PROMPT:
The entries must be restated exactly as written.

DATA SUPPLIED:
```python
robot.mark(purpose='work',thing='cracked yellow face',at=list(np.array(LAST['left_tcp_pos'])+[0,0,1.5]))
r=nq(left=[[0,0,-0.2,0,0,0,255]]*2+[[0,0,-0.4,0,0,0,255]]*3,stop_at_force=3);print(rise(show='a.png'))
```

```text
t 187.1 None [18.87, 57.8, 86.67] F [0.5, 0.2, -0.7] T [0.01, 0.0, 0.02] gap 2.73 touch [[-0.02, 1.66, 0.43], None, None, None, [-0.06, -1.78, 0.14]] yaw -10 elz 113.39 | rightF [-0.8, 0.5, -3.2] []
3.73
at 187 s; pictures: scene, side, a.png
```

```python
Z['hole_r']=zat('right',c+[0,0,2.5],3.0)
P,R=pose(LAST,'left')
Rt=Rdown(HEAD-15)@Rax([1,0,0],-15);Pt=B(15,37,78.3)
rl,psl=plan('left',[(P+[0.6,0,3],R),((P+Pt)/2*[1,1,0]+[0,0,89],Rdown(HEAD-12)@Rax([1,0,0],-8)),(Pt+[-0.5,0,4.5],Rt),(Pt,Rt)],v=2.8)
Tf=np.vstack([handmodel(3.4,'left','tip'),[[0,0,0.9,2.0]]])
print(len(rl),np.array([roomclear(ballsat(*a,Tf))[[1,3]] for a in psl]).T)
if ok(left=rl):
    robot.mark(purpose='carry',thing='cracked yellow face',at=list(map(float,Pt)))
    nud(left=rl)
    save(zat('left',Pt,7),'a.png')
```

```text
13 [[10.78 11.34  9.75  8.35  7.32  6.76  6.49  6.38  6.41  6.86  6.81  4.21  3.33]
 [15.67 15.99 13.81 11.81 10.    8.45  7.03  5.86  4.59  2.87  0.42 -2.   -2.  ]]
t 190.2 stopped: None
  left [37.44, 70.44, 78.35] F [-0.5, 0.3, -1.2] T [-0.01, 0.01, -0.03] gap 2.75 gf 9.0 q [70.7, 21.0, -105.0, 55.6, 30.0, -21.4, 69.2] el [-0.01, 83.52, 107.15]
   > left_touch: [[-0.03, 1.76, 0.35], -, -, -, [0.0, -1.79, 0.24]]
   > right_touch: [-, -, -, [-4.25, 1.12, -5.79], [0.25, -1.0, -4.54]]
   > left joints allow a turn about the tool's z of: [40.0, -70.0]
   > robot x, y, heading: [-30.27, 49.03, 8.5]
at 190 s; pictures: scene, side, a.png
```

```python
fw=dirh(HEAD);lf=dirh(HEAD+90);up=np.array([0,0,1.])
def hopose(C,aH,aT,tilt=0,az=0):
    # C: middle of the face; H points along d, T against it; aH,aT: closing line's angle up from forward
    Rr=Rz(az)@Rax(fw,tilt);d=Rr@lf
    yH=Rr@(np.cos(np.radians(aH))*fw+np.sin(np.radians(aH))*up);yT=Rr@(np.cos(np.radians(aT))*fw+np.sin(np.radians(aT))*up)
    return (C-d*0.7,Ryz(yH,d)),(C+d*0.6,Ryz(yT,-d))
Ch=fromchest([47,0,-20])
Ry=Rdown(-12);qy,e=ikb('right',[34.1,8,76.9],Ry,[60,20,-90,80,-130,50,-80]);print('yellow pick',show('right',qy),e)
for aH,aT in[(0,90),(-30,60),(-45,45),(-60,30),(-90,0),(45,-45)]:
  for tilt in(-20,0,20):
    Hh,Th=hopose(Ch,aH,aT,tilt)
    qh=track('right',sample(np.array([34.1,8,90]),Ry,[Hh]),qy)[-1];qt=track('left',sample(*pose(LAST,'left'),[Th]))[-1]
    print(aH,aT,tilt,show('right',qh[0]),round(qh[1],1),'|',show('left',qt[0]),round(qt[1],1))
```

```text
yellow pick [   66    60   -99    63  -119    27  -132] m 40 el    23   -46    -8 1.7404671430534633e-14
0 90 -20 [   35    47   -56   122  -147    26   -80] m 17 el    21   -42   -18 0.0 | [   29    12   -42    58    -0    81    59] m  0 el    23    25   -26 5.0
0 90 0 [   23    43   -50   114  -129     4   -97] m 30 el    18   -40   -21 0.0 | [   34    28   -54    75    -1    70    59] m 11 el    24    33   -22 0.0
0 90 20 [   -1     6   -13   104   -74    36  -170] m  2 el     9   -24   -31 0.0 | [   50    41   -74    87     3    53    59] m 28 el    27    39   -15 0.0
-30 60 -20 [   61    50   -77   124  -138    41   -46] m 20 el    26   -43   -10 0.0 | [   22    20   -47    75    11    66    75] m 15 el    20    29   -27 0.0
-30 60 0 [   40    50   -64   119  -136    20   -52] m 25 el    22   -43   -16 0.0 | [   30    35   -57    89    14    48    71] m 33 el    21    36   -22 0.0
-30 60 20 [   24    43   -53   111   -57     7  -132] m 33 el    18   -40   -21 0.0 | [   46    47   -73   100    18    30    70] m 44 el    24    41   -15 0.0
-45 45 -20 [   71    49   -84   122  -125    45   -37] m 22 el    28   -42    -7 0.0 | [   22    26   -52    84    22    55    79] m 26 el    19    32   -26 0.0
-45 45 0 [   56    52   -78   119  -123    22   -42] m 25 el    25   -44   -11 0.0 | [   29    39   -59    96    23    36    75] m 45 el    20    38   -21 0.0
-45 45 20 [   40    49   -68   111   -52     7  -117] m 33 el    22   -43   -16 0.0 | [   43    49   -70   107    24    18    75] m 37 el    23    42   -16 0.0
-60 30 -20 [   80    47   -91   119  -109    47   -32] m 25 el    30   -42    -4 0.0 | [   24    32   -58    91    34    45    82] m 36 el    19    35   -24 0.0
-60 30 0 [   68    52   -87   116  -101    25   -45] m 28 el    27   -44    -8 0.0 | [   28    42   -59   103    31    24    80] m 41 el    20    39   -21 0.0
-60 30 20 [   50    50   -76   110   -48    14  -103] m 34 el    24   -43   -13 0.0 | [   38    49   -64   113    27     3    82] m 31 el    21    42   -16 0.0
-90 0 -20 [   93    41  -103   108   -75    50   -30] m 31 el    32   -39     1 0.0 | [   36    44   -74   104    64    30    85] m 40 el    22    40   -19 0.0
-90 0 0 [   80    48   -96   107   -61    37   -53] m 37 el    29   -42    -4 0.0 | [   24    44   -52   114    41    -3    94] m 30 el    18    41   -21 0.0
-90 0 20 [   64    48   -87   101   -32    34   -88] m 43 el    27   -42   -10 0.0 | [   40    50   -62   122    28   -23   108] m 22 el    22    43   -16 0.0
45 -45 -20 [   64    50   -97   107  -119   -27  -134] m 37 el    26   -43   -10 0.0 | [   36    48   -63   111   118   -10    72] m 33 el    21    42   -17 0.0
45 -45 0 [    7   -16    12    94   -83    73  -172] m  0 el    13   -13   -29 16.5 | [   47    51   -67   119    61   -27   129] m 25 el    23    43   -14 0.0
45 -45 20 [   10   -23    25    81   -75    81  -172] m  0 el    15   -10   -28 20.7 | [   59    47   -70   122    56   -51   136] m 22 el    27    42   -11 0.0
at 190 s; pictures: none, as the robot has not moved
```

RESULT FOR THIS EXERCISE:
```python
robot.mark(purpose='work',thing='cracked yellow face',at=list(np.array(LAST['left_tcp_pos'])+[0,0,1.5]))
r=nq(left=[[0,0,-0.2,0,0,0,255]]*2+[[0,0,-0.4,0,0,0,255]]*3,stop_at_force=3);print(rise(show='a.png'))
```

```text
t 187.1 None [18.87, 57.8, 86.67] F [0.5, 0.2, -0.7] T [0.01, 0.0, 0.02] gap 2.73 touch [[-0.02, 1.66, 0.43], None, None, None, [-0.06, -1.78, 0.14]] yaw -10 elz 113.39 | rightF [-0.8, 0.5, -3.2] []
3.73
at 187 s; pictures: scene, side, a.png
```

```python
Z['hole_r']=zat('right',c+[0,0,2.5],3.0)
P,R=pose(LAST,'left')
Rt=Rdown(HEAD-15)@Rax([1,0,0],-15);Pt=B(15,37,78.3)
rl,psl=plan('left',[(P+[0.6,0,3],R),((P+Pt)/2*[1,1,0]+[0,0,89],Rdown(HEAD-12)@Rax([1,0,0],-8)),(Pt+[-0.5,0,4.5],Rt),(Pt,Rt)],v=2.8)
Tf=np.vstack([handmodel(3.4,'left','tip'),[[0,0,0.9,2.0]]])
print(len(rl),np.array([roomclear(ballsat(*a,Tf))[[1,3]] for a in psl]).T)
if ok(left=rl):
    robot.mark(purpose='carry',thing='cracked yellow face',at=list(map(float,Pt)))
    nud(left=rl)
    save(zat('left',Pt,7),'a.png')
```

```text
13 [[10.78 11.34  9.75  8.35  7.32  6.76  6.49  6.38  6.41  6.86  6.81  4.21  3.33]
 [15.67 15.99 13.81 11.81 10.    8.45  7.03  5.86  4.59  2.87  0.42 -2.   -2.  ]]
t 190.2 stopped: None
  left [37.44, 70.44, 78.35] F [-0.5, 0.3, -1.2] T [-0.01, 0.01, -0.03] gap 2.75 gf 9.0 q [70.7, 21.0, -105.0, 55.6, 30.0, -21.4, 69.2] el [-0.01, 83.52, 107.15]
   > left_touch: [[-0.03, 1.76, 0.35], -, -, -, [0.0, -1.79, 0.24]]
   > right_touch: [-, -, -, [-4.25, 1.12, -5.79], [0.25, -1.0, -4.54]]
   > left joints allow a turn about the tool's z of: [40.0, -70.0]
   > robot x, y, heading: [-30.27, 49.03, 8.5]
at 190 s; pictures: scene, side, a.png
```

```python
fw=dirh(HEAD);lf=dirh(HEAD+90);up=np.array([0,0,1.])
def hopose(C,aH,aT,tilt=0,az=0):
    # C: middle of the face; H points along d, T against it; aH,aT: closing line's angle up from forward
    Rr=Rz(az)@Rax(fw,tilt);d=Rr@lf
    yH=Rr@(np.cos(np.radians(aH))*fw+np.sin(np.radians(aH))*up);yT=Rr@(np.cos(np.radians(aT))*fw+np.sin(np.radians(aT))*up)
    return (C-d*0.7,Ryz(yH,d)),(C+d*0.6,Ryz(yT,-d))
Ch=fromchest([47,0,-20])
Ry=Rdown(-12);qy,e=ikb('right',[34.1,8,76.9],Ry,[60,20,-90,80,-130,50,-80]);print('yellow pick',show('right',qy),e)
for aH,aT in[(0,90),(-30,60),(-45,45),(-60,30),(-90,0),(45,-45)]:
  for tilt in(-20,0,20):
    Hh,Th=hopose(Ch,aH,aT,tilt)
    qh=track('right',sample(np.array([34.1,8,90]),Ry,[Hh]),qy)[-1];qt=track('left',sample(*pose(LAST,'left'),[Th]))[-1]
    print(aH,aT,tilt,show('right',qh[0]),round(qh[1],1),'|',show('left',qt[0]),round(qt[1],1))
```

```text
yellow pick [   66    60   -99    63  -119    27  -132] m 40 el    23   -46    -8 1.7404671430534633e-14
0 90 -20 [   35    47   -56   122  -147    26   -80] m 17 el    21   -42   -18 0.0 | [   29    12   -42    58    -0    81    59] m  0 el    23    25   -26 5.0
0 90 0 [   23    43   -50   114  -129     4   -97] m 30 el    18   -40   -21 0.0 | [   34    28   -54    75    -1    70    59] m 11 el    24    33   -22 0.0
0 90 20 [   -1     6   -13   104   -74    36  -170] m  2 el     9   -24   -31 0.0 | [   50    41   -74    87     3    53    59] m 28 el    27    39   -15 0.0
-30 60 -20 [   61    50   -77   124  -138    41   -46] m 20 el    26   -43   -10 0.0 | [   22    20   -47    75    11    66    75] m 15 el    20    29   -27 0.0
-30 60 0 [   40    50   -64   119  -136    20   -52] m 25 el    22   -43   -16 0.0 | [   30    35   -57    89    14    48    71] m 33 el    21    36   -22 0.0
-30 60 20 [   24    43   -53   111   -57     7  -132] m 33 el    18   -40   -21 0.0 | [   46    47   -73   100    18    30    70] m 44 el    24    41   -15 0.0
-45 45 -20 [   71    49   -84   122  -125    45   -37] m 22 el    28   -42    -7 0.0 | [   22    26   -52    84    22    55    79] m 26 el    19    32   -26 0.0
-45 45 0 [   56    52   -78   119  -123    22   -42] m 25 el    25   -44   -11 0.0 | [   29    39   -59    96    23    36    75] m 45 el    20    38   -21 0.0
-45 45 20 [   40    49   -68   111   -52     7  -117] m 33 el    22   -43   -16 0.0 | [   43    49   -70   107    24    18    75] m 37 el    23    42   -16 0.0
-60 30 -20 [   80    47   -91   119  -109    47   -32] m 25 el    30   -42    -4 0.0 | [   24    32   -58    91    34    45    82] m 36 el    19    35   -24 0.0
-60 30 0 [   68    52   -87   116  -101    25   -45] m 28 el    27   -44    -8 0.0 | [   28    42   -59   103    31    24    80] m 41 el    20    39   -21 0.0
-60 30 20 [   50    50   -76   110   -48    14  -103] m 34 el    24   -43   -13 0.0 | [   38    49   -64   113    27     3    82] m 31 el    21    42   -16 0.0
-90 0 -20 [   93    41  -103   108   -75    50   -30] m 31 el    32   -39     1 0.0 | [   36    44   -74   104    64    30    85] m 40 el    22    40   -19 0.0
-90 0 0 [   80    48   -96   107   -61    37   -53] m 37 el    29   -42    -4 0.0 | [   24    44   -52   114    41    -3    94] m 30 el    18    41   -21 0.0
-90 0 20 [   64    48   -87   101   -32    34   -88] m 43 el    27   -42   -10 0.0 | [   40    50   -62   122    28   -23   108] m 22 el    22    43   -16 0.0
45 -45 -20 [   64    50   -97   107  -119   -27  -134] m 37 el    26   -43   -10 0.0 | [   36    48   -63   111   118   -10    72] m 33 el    21    42   -17 0.0
45 -45 0 [    7   -16    12    94   -83    73  -172] m  0 el    13   -13   -29 16.5 | [   47    51   -67   119    61   -27   129] m 25 el    23    43   -14 0.0
45 -45 20 [   10   -23    25    81   -75    81  -172] m  0 el    15   -10   -28 20.7 | [   59    47   -70   122    56   -51   136] m 22 el    27    42   -11 0.0
at 190 s; pictures: none, as the robot has not moved
```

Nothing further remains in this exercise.